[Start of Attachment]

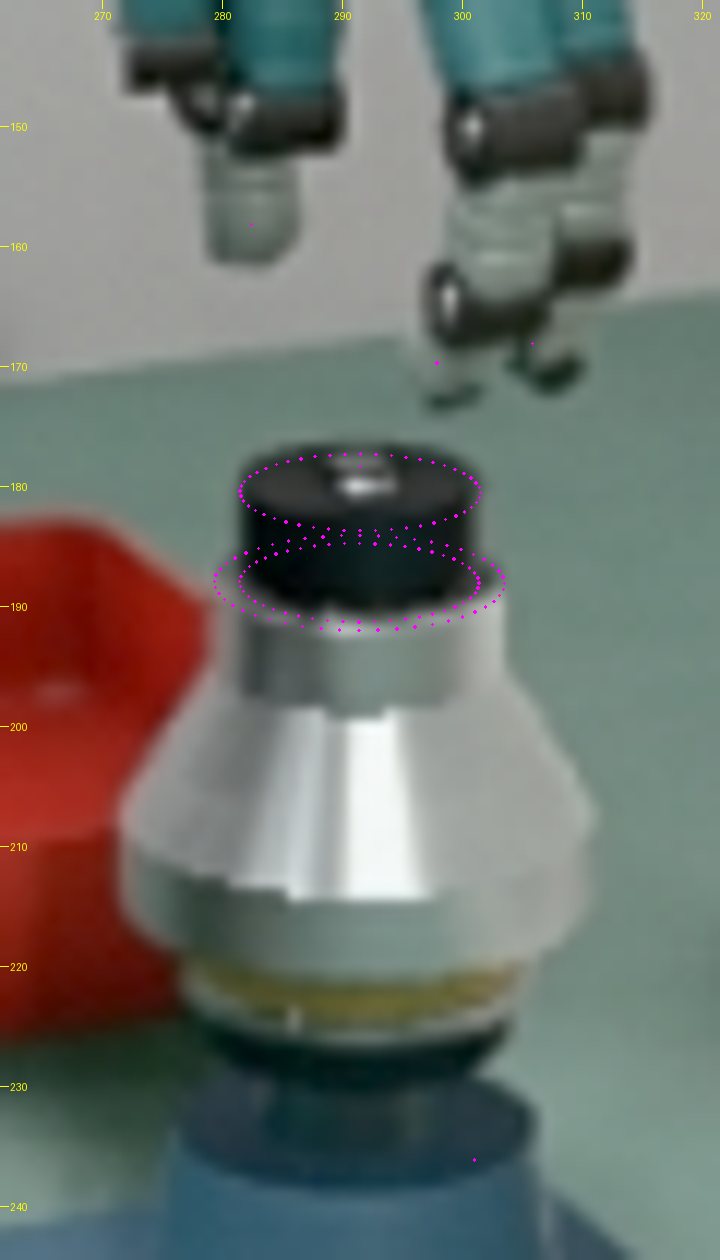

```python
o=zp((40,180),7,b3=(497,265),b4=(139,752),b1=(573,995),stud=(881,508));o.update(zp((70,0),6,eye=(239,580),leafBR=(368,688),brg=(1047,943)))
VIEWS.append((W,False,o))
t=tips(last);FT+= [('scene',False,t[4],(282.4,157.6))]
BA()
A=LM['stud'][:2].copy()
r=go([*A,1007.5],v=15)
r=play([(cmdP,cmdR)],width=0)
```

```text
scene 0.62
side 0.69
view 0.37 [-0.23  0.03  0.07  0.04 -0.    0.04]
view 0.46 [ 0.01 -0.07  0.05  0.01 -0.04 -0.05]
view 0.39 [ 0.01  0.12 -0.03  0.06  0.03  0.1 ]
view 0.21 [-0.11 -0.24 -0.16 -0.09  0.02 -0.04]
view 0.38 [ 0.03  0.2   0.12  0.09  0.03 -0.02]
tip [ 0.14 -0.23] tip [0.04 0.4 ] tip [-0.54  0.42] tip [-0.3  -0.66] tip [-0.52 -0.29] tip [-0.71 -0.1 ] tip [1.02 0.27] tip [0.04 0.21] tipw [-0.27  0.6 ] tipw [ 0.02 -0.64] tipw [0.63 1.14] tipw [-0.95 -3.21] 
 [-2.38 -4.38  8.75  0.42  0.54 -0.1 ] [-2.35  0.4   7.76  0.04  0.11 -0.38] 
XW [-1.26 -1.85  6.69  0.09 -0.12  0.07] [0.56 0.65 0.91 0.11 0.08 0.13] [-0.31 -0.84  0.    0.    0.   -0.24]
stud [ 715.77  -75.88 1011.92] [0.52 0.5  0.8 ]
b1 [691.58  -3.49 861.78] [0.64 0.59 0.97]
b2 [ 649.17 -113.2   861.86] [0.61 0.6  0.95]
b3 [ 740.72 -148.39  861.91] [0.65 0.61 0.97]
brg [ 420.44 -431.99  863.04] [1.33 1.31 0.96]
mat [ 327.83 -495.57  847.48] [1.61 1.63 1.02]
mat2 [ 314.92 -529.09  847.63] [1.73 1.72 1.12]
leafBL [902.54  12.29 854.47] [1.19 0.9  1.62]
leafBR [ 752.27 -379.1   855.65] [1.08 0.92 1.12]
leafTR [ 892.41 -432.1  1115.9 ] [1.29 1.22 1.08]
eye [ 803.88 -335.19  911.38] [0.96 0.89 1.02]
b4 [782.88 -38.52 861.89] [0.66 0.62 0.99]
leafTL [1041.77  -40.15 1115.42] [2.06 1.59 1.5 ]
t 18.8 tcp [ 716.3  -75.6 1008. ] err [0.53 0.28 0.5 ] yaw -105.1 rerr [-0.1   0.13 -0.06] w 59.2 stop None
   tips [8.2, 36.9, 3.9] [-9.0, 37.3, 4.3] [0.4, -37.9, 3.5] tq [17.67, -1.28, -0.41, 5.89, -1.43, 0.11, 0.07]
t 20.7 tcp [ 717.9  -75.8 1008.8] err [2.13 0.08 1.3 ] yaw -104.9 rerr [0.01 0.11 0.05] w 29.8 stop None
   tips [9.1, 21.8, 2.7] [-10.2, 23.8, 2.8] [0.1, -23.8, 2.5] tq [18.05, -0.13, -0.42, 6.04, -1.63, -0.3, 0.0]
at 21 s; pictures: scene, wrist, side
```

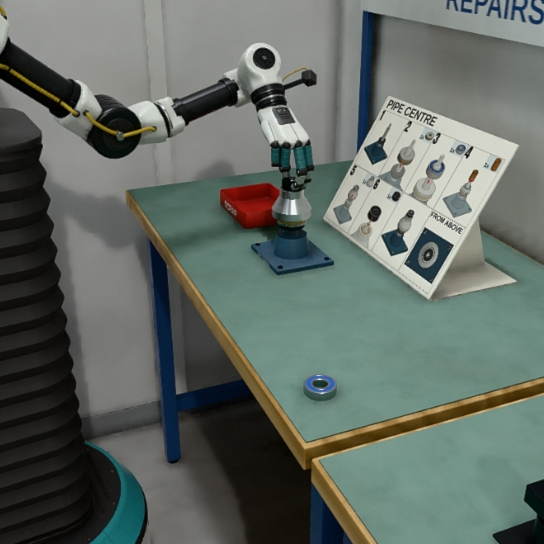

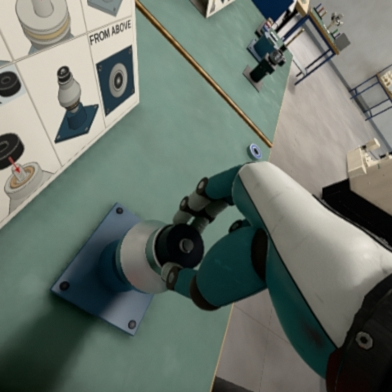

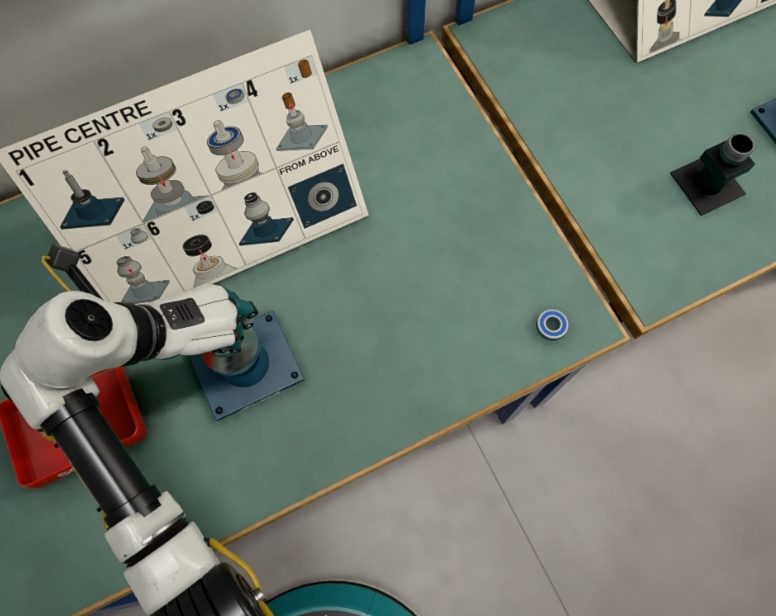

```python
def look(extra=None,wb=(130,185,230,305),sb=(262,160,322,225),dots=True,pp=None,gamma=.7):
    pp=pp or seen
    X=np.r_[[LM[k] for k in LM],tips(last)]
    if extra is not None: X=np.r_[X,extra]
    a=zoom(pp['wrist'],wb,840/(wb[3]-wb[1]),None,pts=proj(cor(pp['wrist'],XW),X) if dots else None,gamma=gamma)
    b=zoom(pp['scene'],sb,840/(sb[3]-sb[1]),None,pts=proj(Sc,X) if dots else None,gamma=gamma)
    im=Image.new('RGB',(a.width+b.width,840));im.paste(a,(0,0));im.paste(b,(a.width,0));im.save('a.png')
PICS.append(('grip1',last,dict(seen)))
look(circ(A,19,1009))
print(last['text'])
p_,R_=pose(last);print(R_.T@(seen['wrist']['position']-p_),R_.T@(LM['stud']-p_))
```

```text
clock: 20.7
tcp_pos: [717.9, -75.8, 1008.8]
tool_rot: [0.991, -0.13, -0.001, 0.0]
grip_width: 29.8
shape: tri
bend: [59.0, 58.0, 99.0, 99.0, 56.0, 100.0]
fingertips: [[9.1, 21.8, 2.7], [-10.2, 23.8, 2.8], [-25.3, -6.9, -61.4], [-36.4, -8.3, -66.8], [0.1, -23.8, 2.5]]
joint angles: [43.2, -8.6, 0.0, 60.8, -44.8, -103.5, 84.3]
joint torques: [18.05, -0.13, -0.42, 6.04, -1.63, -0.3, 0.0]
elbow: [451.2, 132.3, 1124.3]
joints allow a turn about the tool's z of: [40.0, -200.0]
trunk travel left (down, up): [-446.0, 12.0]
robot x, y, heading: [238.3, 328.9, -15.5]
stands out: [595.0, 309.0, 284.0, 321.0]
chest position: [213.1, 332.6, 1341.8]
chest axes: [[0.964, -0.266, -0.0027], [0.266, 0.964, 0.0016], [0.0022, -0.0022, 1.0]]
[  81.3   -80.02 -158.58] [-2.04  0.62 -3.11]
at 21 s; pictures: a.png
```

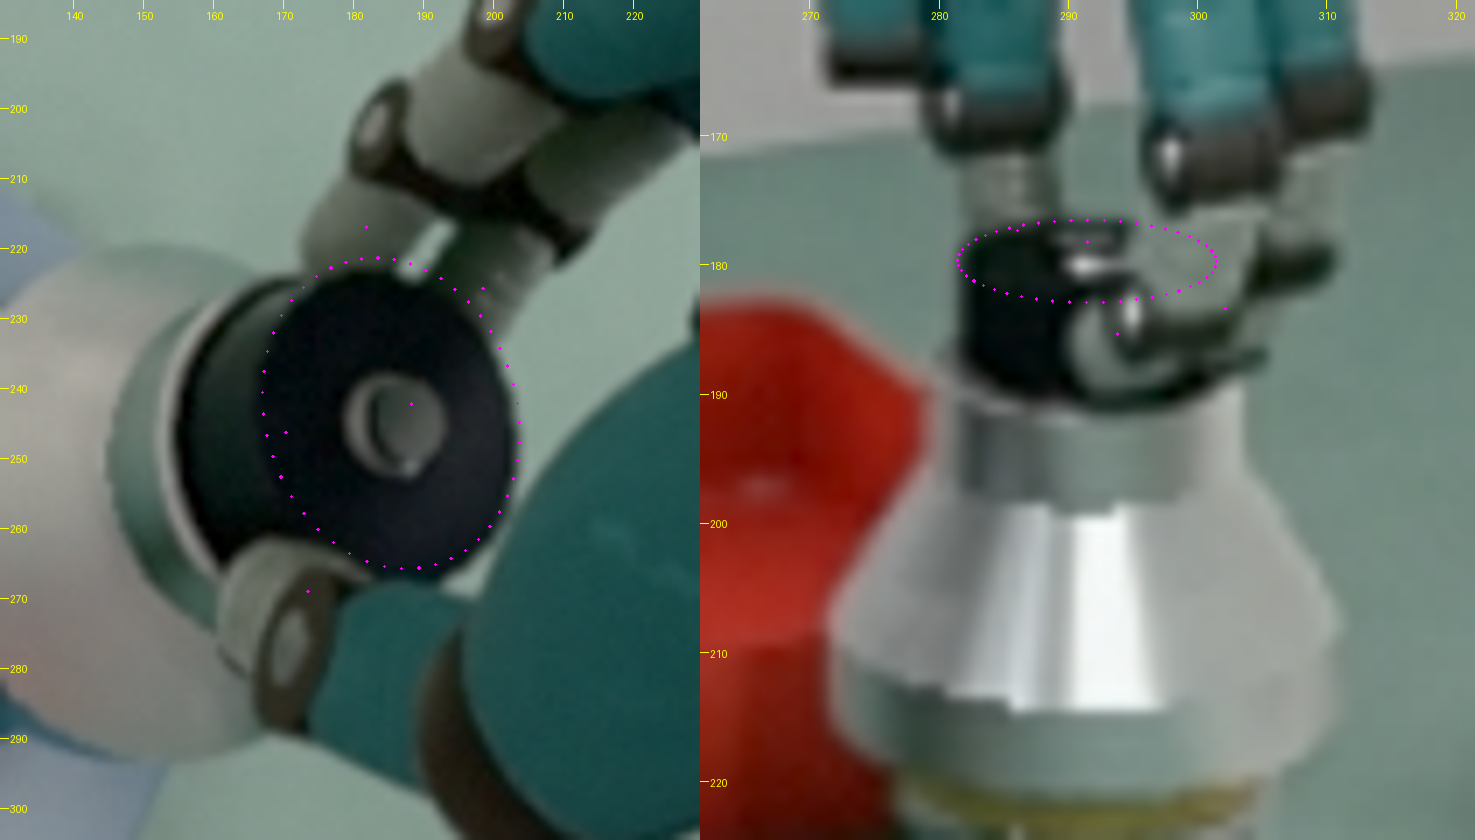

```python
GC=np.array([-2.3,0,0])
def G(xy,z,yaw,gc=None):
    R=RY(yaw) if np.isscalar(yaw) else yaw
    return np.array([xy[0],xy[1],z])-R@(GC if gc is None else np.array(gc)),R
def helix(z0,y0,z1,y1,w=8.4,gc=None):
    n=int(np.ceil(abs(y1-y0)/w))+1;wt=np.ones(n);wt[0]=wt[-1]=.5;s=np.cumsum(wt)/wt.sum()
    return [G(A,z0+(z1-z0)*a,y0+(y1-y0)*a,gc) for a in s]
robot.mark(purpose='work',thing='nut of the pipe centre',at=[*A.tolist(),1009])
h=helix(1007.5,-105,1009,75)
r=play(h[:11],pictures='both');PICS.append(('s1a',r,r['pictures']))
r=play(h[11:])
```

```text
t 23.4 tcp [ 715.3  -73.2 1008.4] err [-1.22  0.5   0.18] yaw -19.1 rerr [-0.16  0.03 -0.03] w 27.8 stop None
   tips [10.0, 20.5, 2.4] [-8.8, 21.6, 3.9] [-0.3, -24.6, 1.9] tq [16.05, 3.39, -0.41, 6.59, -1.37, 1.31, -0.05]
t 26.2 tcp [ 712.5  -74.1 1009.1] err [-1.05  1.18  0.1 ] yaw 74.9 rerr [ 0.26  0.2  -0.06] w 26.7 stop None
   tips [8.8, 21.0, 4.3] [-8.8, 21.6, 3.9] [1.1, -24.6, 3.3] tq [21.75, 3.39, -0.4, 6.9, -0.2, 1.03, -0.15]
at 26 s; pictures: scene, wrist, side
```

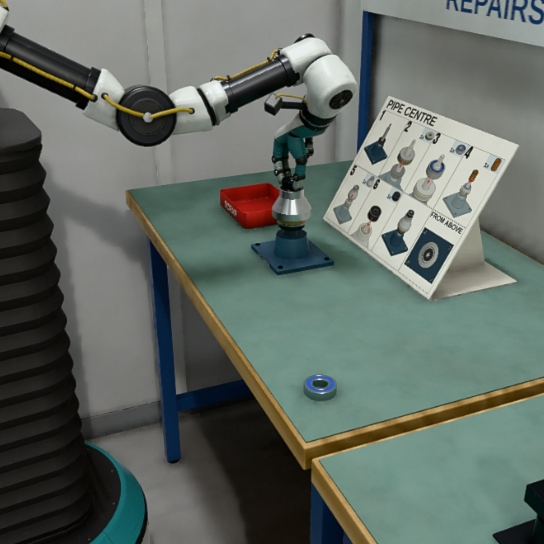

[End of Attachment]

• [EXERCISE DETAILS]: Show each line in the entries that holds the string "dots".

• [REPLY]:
def look(extra=None,wb=(130,185,230,305),sb=(262,160,322,225),dots=True,pp=None,gamma=.7):
    a=zoom(pp['wrist'],wb,840/(wb[3]-wb[1]),None,pts=proj(cor(pp['wrist'],XW),X) if dots else None,gamma=gamma)
    b=zoom(pp['scene'],sb,840/(sb[3]-sb[1]),None,pts=proj(Sc,X) if dots else None,gamma=gamma)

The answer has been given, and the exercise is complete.